Я посылаю тебе это письмо с моим доверенным секретарем Марком Тироном, которого ты, возможно, помнишь. Можешь не сомневаться, что он передаст конфиденциально любой ответ, какой ты пожелаешь дать.
– Что ж, вот он, позорный документ, – сказал Цицерон, закончив писать. – Но, если однажды придется прочесть его вслух в суде, вряд ли мне придется сильно за него краснеть.
Он тщательно и собственноручно скопировал письмо, запечатал его и протянул мне.
– Смотри в оба, Тирон. Подмечай, как выглядит Цезарь и кто с ним. Я хочу, чтобы ты предоставил мне об этом точный доклад. Если он спросит, в каком я состоянии, запинайся, говори нехотя, а после признайся, что я полностью сломлен и телом, и духом. Чем больше он будет верить, что со мною все кончено, тем больше вероятность, что он позволит мне вернуться.
К тому времени, как было дописано письмо, наше положение действительно стало куда более опасным. В Риме в результате публичного голосования, подтасованного Клодием, был награжден должностью губернатора Македонии старший консул, Луций Кальпурний Пизон, тесть Цезаря и враг Цицерона. Пизон вступил в должность в начале нового года, и вскоре в провинции ожидались первые из его служащих. Схвати они Марка Туллия, они могли бы убить его на месте. Еще одна дверь начала закрываться для нас, так что тянуть с моим отбытием было больше нельзя.
Я страшился нашего эмоционального расставания и знал, что то же самое чувствовал и Цицерон, и поэтому, по негласному уговору, мы решили этого избежать. В ночь перед моим уходом, когда мы в последний раз обедали вместе, он притворился усталым и рано ушел в постель, а я уверил, что разбужу его утром, чтобы попрощаться. Но на самом деле я без всякой шумихи ускользнул перед рассветом, когда во всем доме было еще темно, – именно так, как он и хотел.
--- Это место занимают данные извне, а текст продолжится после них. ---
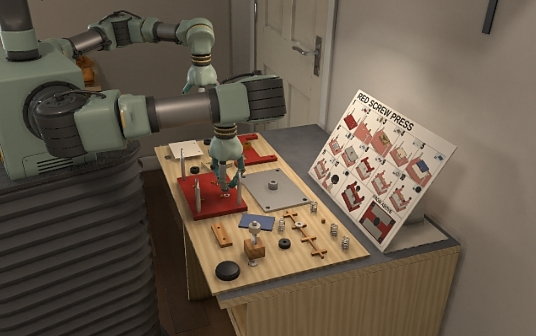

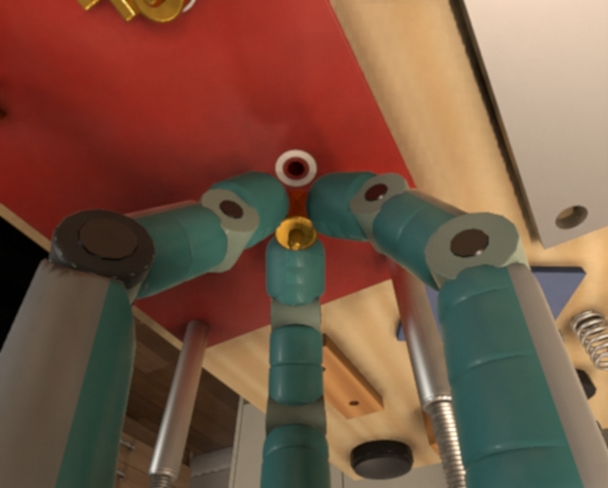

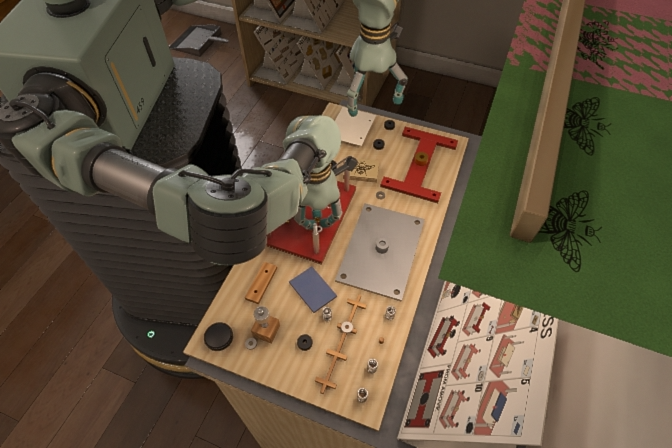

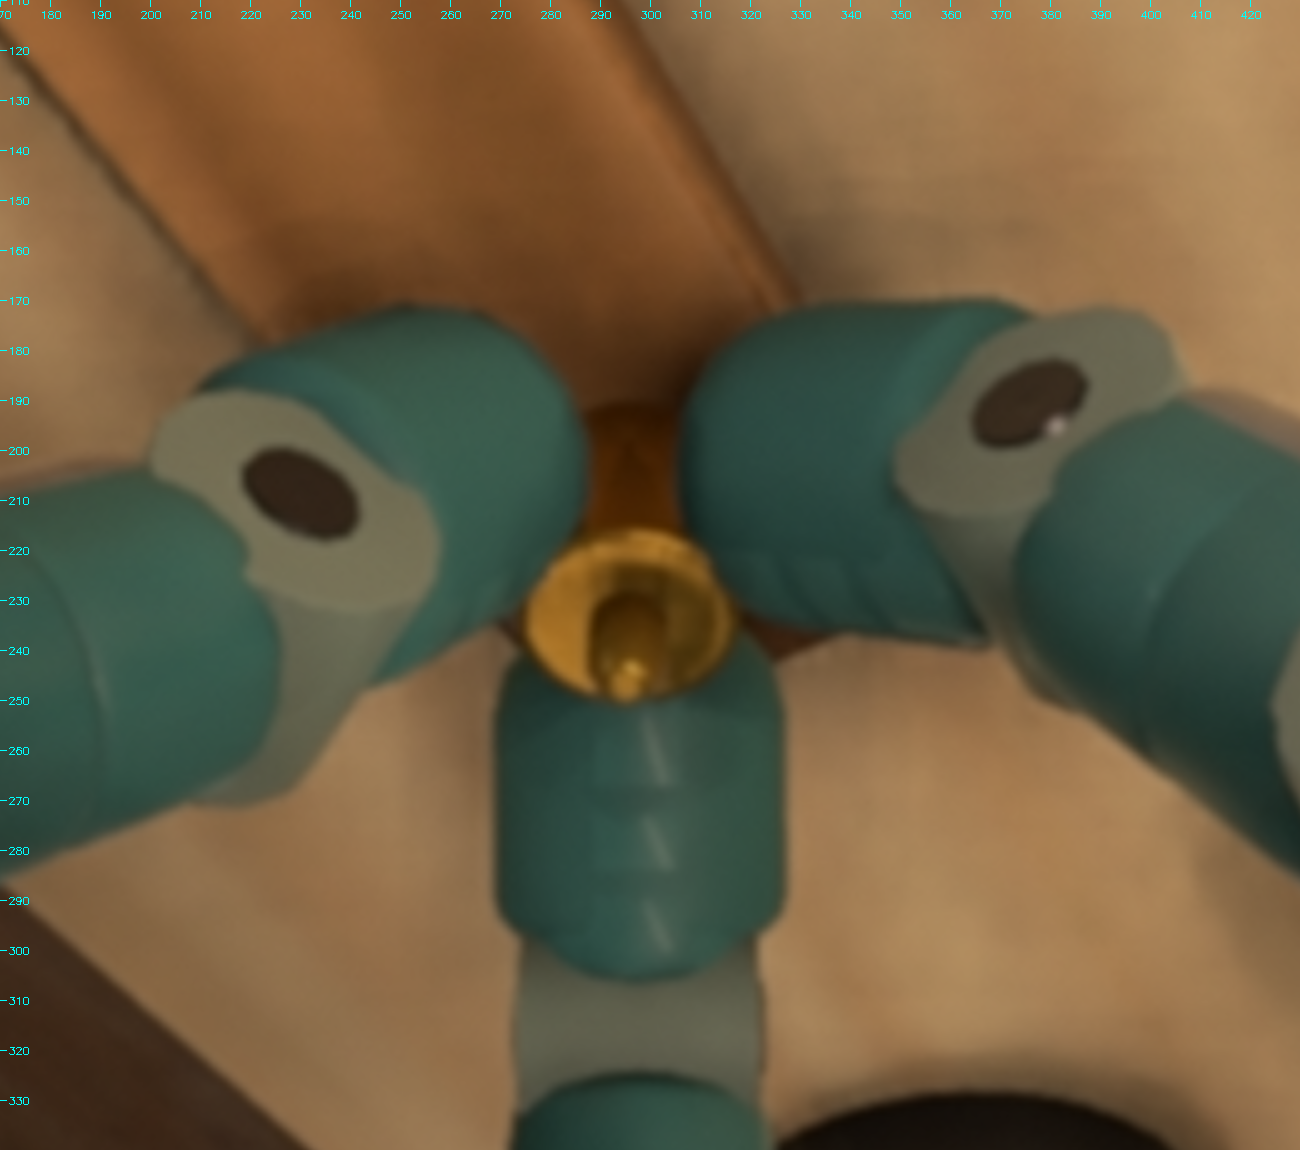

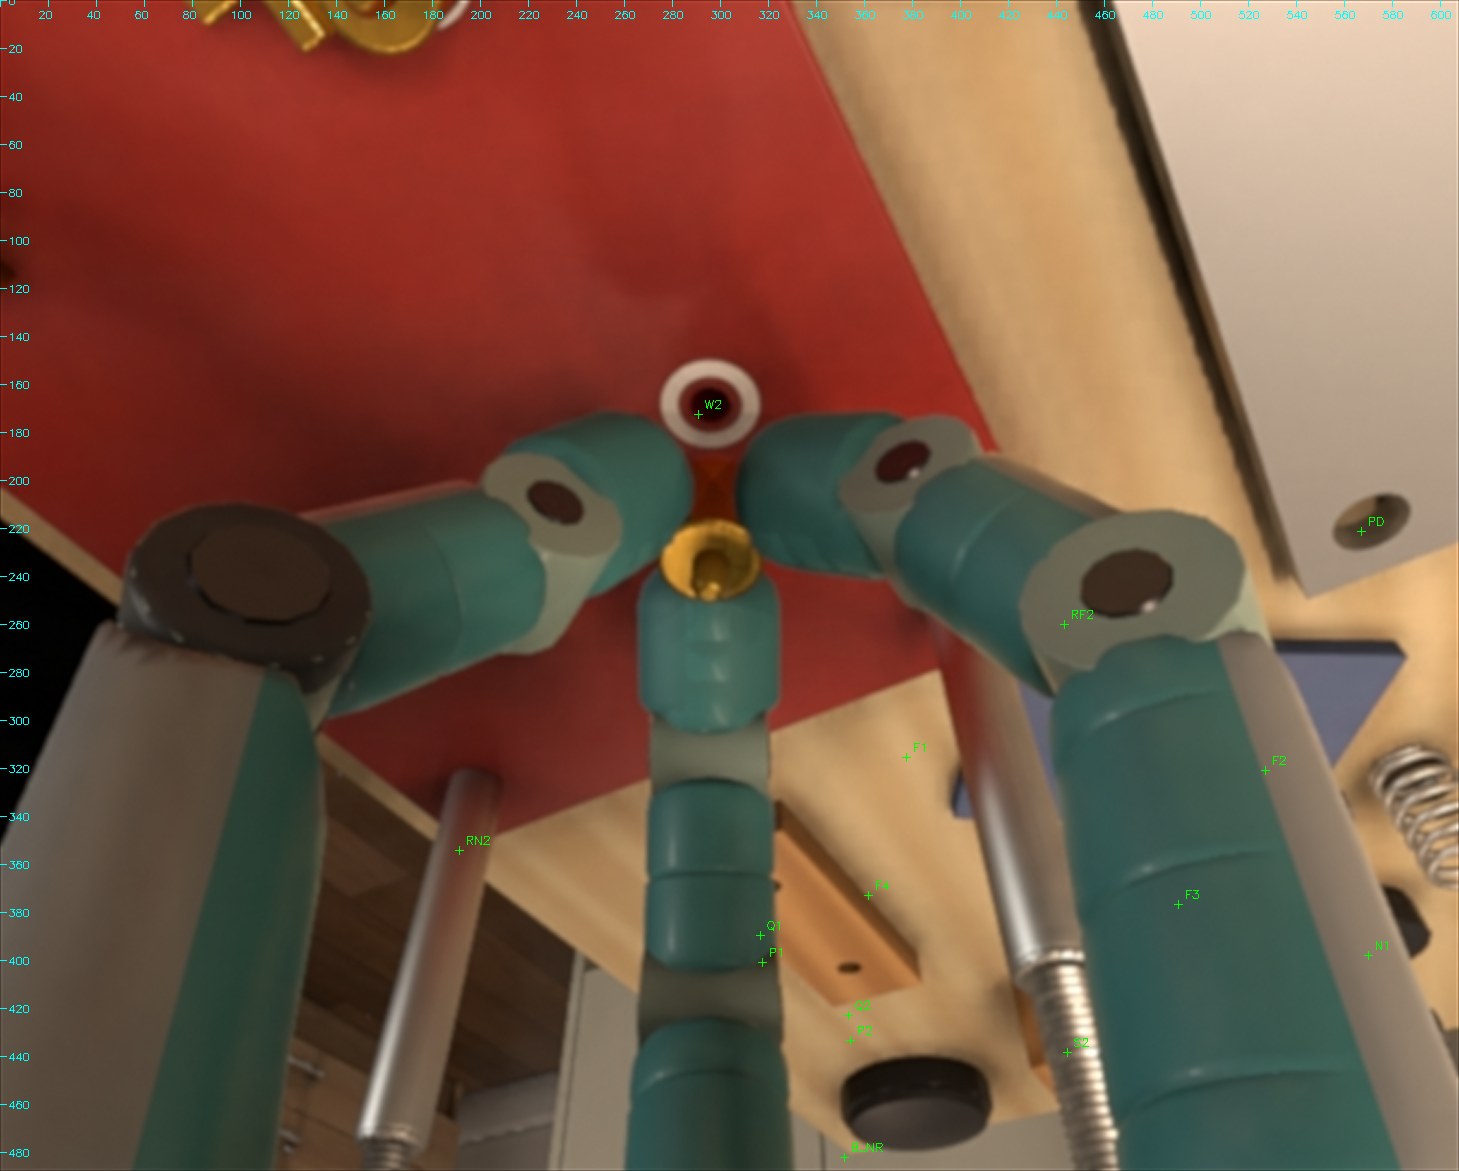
Планций отрядил сопровождающих, которые перевели меня через горы до Диррахия, а там я сел на корабль и отплыл в Италию – на сей раз не прямиком в Брундизий, а на северо-запад, в Анкону. Этот морской переход был куда длиннее нашего предыдущего и занял почти неделю. И все равно путь по морю был быстрее, чем по суше, и имел то добавочное преимущество, что я не наткнулся на агентов Клодия.
Никогда еще я не путешествовал самостоятельно на такие большие расстояния, не говоря уже о том, чтобы делать это на корабле. В отличие от Цицерона, я страшился моря не потому, что боялся попасть в кораблекрушение или утонуть. То был, скорее, страх перед огромной пустотой горизонта днем и перед сверкающей безразличной громадой Вселенной ночью.
В ту пору мне было сорок шесть лет, и я сознавал пустоту, в которой мы путешествовали: сидя на палубе, я часто думал о смерти. Я столько всего повидал! Каким бы стареющим ни было мое тело, душой я был еще старше. Как мало я тогда осознавал, что на самом деле прожил меньше половины жизни и что мне суждено увидеть то, перед чем померкнут и станут незначительными все прежние чудеса и драмы…
Погода стояла благоприятная, и мы без происшествий высадились в Анконе. Оттуда я пустился по дороге на север, спустя два дня пересек Рубикон и формально оказался в провинции Ближняя Галлия. Эти места были мне знакомы: шесть лет назад я совершил сюда путешествие вместе с Цицероном, когда тот стремился стать консулом и вербовал сторонников в городах вдоль Эмилиевой дороги[13].
13
Эмилиева дорога соединяла города Пьяченцу и Римини.